Monthly Archives: October 2022

Augie, I’ve fallen more in love with you over this past year than I knew was humanly possible!

When you were born, I was in the weeds. I had a 4 year old, a 2 year old with special needs, a new job and a whole new life. I didn’t even know who I was anymore, and I knew I couldn’t give you everything you needed from me. It made me sad. I felt like I was failing you.

And then at the ripe age of 3, your world was turned upside down by a global pandemic that no one in the world knew how to handle….not even your mommy. Who knows what kind of damage that will do to you kids? I shudder as I think about it BUT I also thank the Lord everyday that we were able to keep you safe from it. I remember your first time back at Wegmans was last year around this time. You were flabbergasted that the store had all the same food you had at your house and inwardly, I really started to wonder if you would be okay.

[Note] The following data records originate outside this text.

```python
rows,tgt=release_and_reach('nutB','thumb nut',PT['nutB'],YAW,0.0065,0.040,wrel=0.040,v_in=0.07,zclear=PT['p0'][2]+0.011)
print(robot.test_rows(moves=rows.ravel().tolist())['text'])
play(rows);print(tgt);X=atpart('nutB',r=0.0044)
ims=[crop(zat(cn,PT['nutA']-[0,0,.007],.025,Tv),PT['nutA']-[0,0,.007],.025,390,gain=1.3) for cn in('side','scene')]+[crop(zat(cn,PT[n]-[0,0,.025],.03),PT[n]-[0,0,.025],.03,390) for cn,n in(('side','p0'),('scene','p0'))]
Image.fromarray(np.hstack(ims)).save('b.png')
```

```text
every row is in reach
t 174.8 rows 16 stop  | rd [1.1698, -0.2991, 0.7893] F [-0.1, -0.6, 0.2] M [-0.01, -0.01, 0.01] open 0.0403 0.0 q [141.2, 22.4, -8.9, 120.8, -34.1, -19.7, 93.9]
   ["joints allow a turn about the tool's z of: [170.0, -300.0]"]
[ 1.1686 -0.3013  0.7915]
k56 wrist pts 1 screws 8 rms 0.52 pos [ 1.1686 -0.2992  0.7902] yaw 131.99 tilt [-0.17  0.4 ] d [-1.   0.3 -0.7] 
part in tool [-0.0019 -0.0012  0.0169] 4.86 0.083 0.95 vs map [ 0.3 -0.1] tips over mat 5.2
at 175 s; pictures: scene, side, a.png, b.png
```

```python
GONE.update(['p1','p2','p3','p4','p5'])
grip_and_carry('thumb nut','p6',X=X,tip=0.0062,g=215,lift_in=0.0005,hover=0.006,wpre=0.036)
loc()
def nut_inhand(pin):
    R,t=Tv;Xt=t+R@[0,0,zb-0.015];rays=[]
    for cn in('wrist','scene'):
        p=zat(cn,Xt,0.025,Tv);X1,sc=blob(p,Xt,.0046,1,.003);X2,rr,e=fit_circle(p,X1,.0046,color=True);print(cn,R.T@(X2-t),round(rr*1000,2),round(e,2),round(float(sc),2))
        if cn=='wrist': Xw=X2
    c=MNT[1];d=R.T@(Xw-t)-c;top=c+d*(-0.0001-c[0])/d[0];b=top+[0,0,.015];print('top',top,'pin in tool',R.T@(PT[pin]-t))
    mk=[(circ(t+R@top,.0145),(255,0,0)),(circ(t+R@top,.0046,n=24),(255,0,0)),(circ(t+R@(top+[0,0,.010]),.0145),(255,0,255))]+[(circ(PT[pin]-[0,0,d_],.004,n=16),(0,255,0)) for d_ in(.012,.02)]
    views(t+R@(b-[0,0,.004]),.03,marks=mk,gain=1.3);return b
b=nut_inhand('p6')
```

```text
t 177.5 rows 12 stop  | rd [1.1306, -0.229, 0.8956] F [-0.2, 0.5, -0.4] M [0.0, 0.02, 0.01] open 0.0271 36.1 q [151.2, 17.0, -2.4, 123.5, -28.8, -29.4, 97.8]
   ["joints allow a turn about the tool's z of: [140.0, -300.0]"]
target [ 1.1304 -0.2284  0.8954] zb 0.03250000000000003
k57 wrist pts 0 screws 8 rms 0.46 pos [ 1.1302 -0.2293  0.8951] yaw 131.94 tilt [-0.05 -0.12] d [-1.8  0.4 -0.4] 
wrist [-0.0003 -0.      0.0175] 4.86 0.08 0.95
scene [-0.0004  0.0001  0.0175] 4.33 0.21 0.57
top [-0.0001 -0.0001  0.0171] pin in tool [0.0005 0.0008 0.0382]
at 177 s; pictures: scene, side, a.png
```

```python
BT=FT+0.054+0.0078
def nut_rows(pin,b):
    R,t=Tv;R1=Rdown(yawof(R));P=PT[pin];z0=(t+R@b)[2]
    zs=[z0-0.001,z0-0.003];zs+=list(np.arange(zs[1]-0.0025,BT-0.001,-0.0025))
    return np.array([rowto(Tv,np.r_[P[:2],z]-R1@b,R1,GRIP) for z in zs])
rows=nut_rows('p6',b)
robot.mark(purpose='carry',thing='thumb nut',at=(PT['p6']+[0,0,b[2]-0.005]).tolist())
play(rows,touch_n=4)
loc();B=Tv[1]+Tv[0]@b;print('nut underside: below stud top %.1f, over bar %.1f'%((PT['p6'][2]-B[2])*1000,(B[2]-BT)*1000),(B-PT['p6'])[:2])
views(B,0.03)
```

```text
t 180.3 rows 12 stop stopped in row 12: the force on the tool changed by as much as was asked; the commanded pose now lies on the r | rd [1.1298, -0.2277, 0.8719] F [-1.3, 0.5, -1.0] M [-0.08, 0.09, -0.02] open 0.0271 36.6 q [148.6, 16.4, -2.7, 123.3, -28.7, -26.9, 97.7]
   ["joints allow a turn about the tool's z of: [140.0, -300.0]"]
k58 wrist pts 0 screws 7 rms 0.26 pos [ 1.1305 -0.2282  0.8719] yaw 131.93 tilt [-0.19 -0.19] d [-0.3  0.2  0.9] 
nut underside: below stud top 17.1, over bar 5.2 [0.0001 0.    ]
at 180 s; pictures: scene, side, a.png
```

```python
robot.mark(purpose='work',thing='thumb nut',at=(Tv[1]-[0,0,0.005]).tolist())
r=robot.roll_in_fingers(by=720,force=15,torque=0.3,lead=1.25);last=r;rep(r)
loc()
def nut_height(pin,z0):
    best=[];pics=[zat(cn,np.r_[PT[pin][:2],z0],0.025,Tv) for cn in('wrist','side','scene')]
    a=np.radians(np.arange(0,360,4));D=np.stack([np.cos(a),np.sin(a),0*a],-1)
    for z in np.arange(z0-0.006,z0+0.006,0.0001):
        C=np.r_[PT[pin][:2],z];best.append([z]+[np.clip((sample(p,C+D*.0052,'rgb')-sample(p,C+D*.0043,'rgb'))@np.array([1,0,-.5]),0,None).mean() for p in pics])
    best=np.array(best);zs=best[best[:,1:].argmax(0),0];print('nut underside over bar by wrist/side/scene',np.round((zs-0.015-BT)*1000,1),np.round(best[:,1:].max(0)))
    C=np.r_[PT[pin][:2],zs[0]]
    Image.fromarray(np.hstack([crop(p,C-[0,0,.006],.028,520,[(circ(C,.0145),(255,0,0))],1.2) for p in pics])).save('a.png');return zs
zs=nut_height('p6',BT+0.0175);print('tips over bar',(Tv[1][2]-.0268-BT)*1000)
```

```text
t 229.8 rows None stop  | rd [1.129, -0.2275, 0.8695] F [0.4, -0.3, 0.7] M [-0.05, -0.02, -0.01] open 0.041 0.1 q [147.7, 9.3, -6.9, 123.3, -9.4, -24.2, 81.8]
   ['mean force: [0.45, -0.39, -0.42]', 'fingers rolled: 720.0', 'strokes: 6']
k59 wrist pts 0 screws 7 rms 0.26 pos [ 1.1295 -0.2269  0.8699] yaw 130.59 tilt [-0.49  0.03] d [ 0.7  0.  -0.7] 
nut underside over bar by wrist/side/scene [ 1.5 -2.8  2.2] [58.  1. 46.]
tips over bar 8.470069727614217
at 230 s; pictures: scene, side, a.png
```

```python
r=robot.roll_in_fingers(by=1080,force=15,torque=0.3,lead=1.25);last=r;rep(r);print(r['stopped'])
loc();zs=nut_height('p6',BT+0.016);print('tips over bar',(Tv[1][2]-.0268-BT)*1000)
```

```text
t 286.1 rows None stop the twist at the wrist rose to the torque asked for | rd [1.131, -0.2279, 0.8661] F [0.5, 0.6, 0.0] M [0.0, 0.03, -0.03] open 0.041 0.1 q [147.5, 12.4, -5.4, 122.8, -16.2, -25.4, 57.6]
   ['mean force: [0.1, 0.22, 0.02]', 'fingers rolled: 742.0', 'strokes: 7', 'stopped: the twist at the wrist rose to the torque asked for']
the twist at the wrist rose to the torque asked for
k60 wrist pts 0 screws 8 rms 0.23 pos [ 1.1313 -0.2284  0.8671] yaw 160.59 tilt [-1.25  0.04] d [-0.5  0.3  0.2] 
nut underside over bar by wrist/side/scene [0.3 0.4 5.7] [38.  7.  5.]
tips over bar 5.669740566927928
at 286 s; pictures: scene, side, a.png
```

But since we’ve been back in action, you have flourished. You, my sweets, were born for the world. First off, you want to know everything about it. You want to know what every word means, why things happen the way they do. I watch your wide eyes take things in, I see you processing, and I know the questions are coming. It’s delightful to see this planet through your eyes. You make everyone laugh with your grown up vocabulary and sometimes cringe ability to tell things exactly how they are. It’s refreshing to see you witness life so unabashedly.

And because you finally have: opportunity, love and admiration; your needs are being met. With that, there comes a calmness about you that you haven’t had ever. Yes, you will still cry on repeat when you want a snack or don’t want to go to school. But your persistence is much more admirable than annoying. I know it will serve you well when you’re the grown up you already think you are.

You have arrived Augie. All those times you sat waiting in the wings to be fawned over. The time you spent confined to the house as the “baby of the family” (a term you despise by the way,) because there was a deadly virus on the loose. All those set backs did were to make you that much more ready to fly. Daddy and I proudly watch you swoop and swirl and we marvel how it all comes to you with such ease. The only worry I have about you is that you’ll leave the nest for the big waiting world, only to never return.

So maybe I let you sleep in my bed a bit longer than I should? Maybe I hold on tightly to every “mommy” that you utter. Maybe it’s you who gets the limelight for a minute. Because you are finally living the life that was meant for you.

I will not tell you to “never stop being you” because I know you never will. Instead I will tell you this: watching you unfold your wings is a privileged gift that you have given to us. I promise to always value your uniqueness with the same thrill that you approach the world. You will set the place on fire someday, in the best way possible. There is no doubt in my mind little one.

Happy 6th birthday August James . I love you beyond!!